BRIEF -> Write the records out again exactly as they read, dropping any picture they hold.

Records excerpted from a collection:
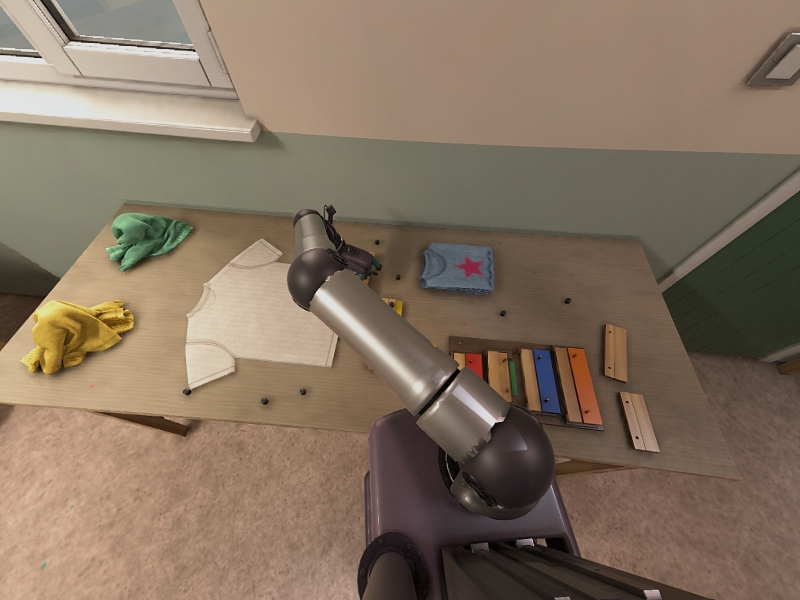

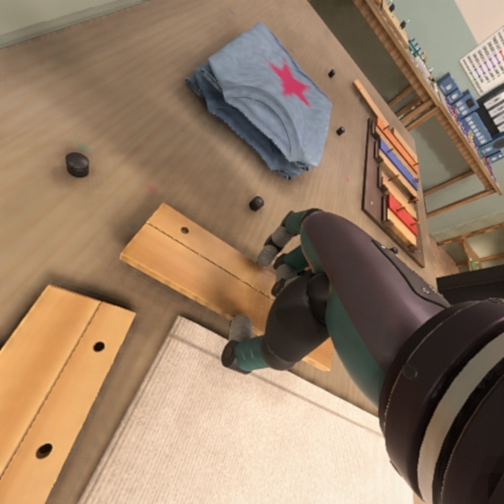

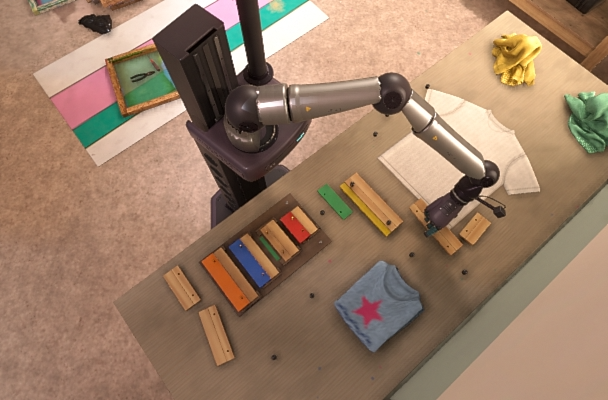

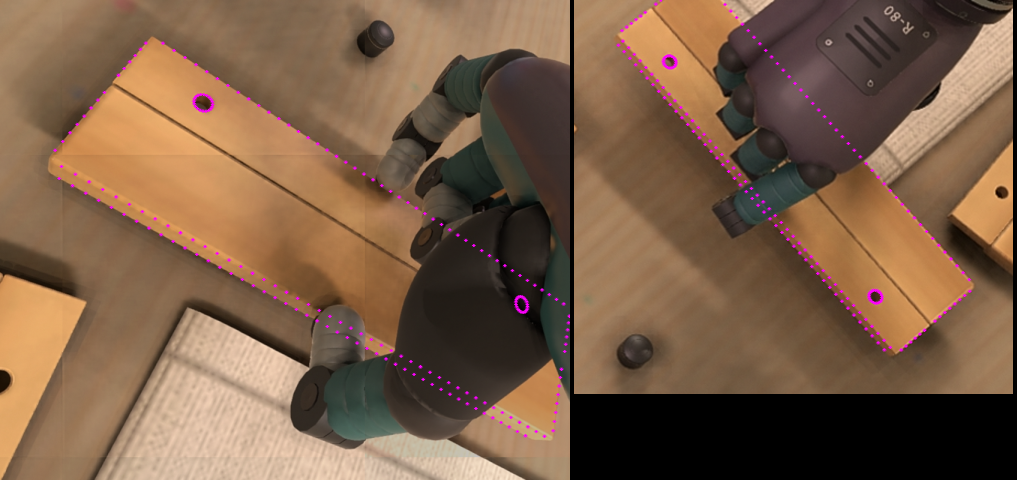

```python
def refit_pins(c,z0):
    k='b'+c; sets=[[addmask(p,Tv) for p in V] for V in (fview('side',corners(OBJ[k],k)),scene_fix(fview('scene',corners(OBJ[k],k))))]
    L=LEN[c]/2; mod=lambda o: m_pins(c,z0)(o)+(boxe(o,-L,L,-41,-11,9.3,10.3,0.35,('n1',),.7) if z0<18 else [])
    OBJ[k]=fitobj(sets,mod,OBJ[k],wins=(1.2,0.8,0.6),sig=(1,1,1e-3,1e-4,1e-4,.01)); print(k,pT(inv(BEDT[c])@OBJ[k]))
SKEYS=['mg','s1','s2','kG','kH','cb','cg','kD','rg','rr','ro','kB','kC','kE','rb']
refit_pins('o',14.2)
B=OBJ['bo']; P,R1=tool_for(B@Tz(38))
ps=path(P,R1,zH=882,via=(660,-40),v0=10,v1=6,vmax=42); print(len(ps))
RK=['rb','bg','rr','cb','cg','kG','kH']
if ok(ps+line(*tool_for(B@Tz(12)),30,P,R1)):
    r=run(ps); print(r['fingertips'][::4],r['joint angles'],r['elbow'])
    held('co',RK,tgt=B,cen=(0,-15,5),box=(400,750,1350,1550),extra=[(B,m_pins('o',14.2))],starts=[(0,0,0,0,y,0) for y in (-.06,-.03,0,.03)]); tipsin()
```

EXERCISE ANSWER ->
```python
def refit_pins(c,z0):
    k='b'+c; sets=[[addmask(p,Tv) for p in V] for V in (fview('side',corners(OBJ[k],k)),scene_fix(fview('scene',corners(OBJ[k],k))))]
    L=LEN[c]/2; mod=lambda o: m_pins(c,z0)(o)+(boxe(o,-L,L,-41,-11,9.3,10.3,0.35,('n1',),.7) if z0<18 else [])
    OBJ[k]=fitobj(sets,mod,OBJ[k],wins=(1.2,0.8,0.6),sig=(1,1,1e-3,1e-4,1e-4,.01)); print(k,pT(inv(BEDT[c])@OBJ[k]))
SKEYS=['mg','s1','s2','kG','kH','cb','cg','kD','rg','rr','ro','kB','kC','kE','rb']
refit_pins('o',14.2)
B=OBJ['bo']; P,R1=tool_for(B@Tz(38))
ps=path(P,R1,zH=882,via=(660,-40),v0=10,v1=6,vmax=42); print(len(ps))
RK=['rb','bg','rr','cb','cg','kG','kH']
if ok(ps+line(*tool_for(B@Tz(12)),30,P,R1)):
    r=run(ps); print(r['fingertips'][::4],r['joint angles'],r['elbow'])
    held('co',RK,tgt=B,cen=(0,-15,5),box=(400,750,1350,1550),extra=[(B,m_pins('o',14.2))],starts=[(0,0,0,0,y,0) for y in (-.06,-.03,0,.03)]); tipsin()
```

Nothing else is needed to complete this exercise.